After hearing that news, the law firm with the union said, Asante sent notices and emails to employees requiring them to meet about possible unionization.
“Throughout the pandemic before and after, it just feels like now is the time,” an emergency services technician at Asante Nathan Ostovar said.
Over 1,000 employees at Asante RRMC plan to unionize, according to SEIU Local 49.
Previously, we told you 250 employees at the hospital were planning to make the move.
Now, that number has grown significantly.
“It’s massive,” Ostovar said. “To organize a thousand people organically, having conversations, co-worker to co-worker peer-to-peer, it’s taken time but we’re making connections.”
According to SEIU, the Asante workers come from a wide range of departments including intensive care and medical oncology.
SEIU says the main reasons workers are organizing is to get safe staffing, affordable health insurance and competitive wages.
Ostovar said the movement gained steam late last year.
“Over the years, individuals have tried to have their needs met individually and if those needs had been met, we probably wouldn’t be here,” he said. “And so it’s about collectively, no longer ask for, but collectively demand better for ourselves, our patients and our community.”
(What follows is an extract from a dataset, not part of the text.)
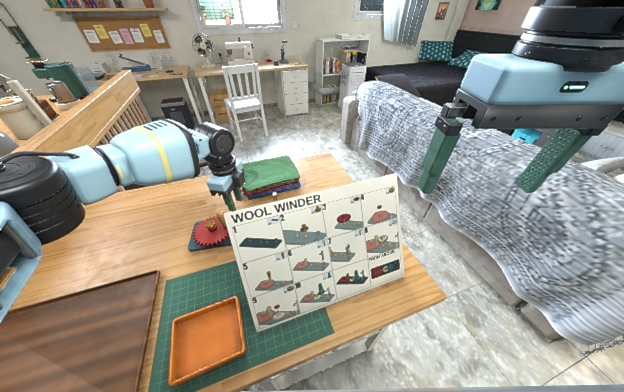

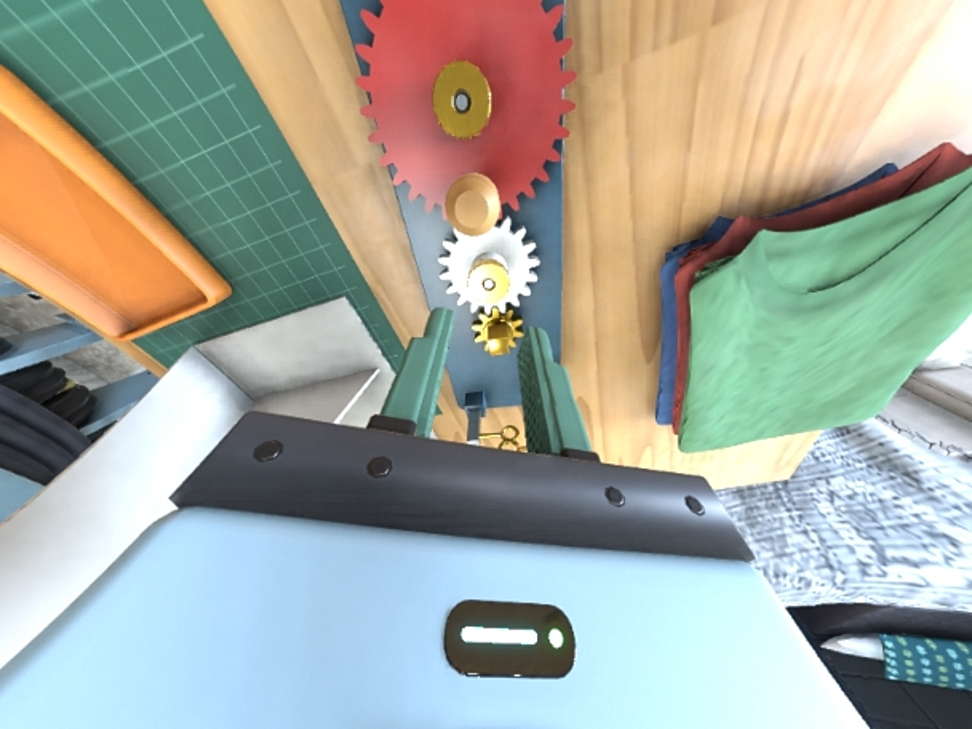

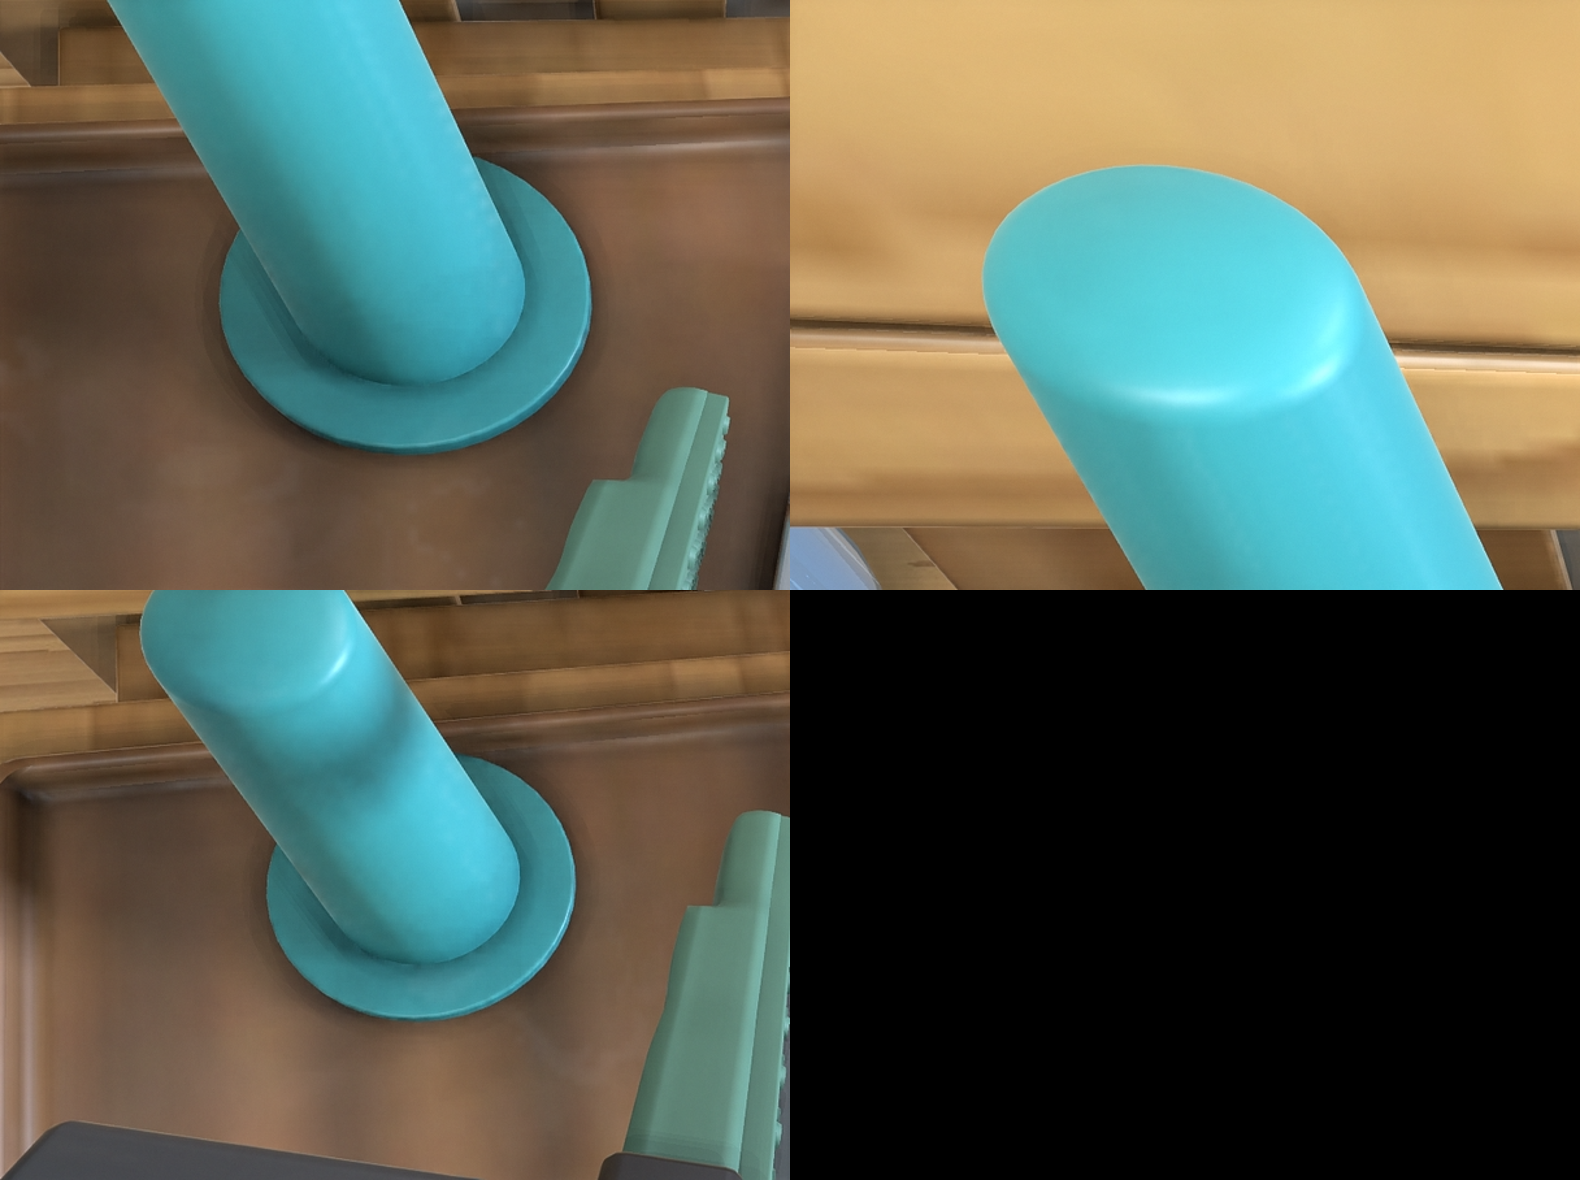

A different Asante staff member said this letter was sent to Asante, requesting them to cease and desist, after attorney Jacob Metzger, representing the union, claims Asante sent emails and placed notices in the hospital directing workers to attend mandatory meetings about the company’s perspective on union representation.
The Seattle-based law firm declined an interview, but confirmed the letter’s authenticity.
In a statement the law firm said:
“A super majority of workers at Asante Rogue Regional Medical Center (ARMC) have filed a petition for an election with the NLRB that will determine whether they wish to join a union.
In response, Asante sent emails and placed postings in the hospital directing workers to attend “mandatory” meetings about Asante’s perspective regarding union representation. Oregon law gives workers the right to decline to attend or participate in any employer sponsored meeting with the primary purpose of communicating the employer’s opinion about political matters, including the decision to join a union. O.R.S. §§ 659.785, 659.780(1)(5).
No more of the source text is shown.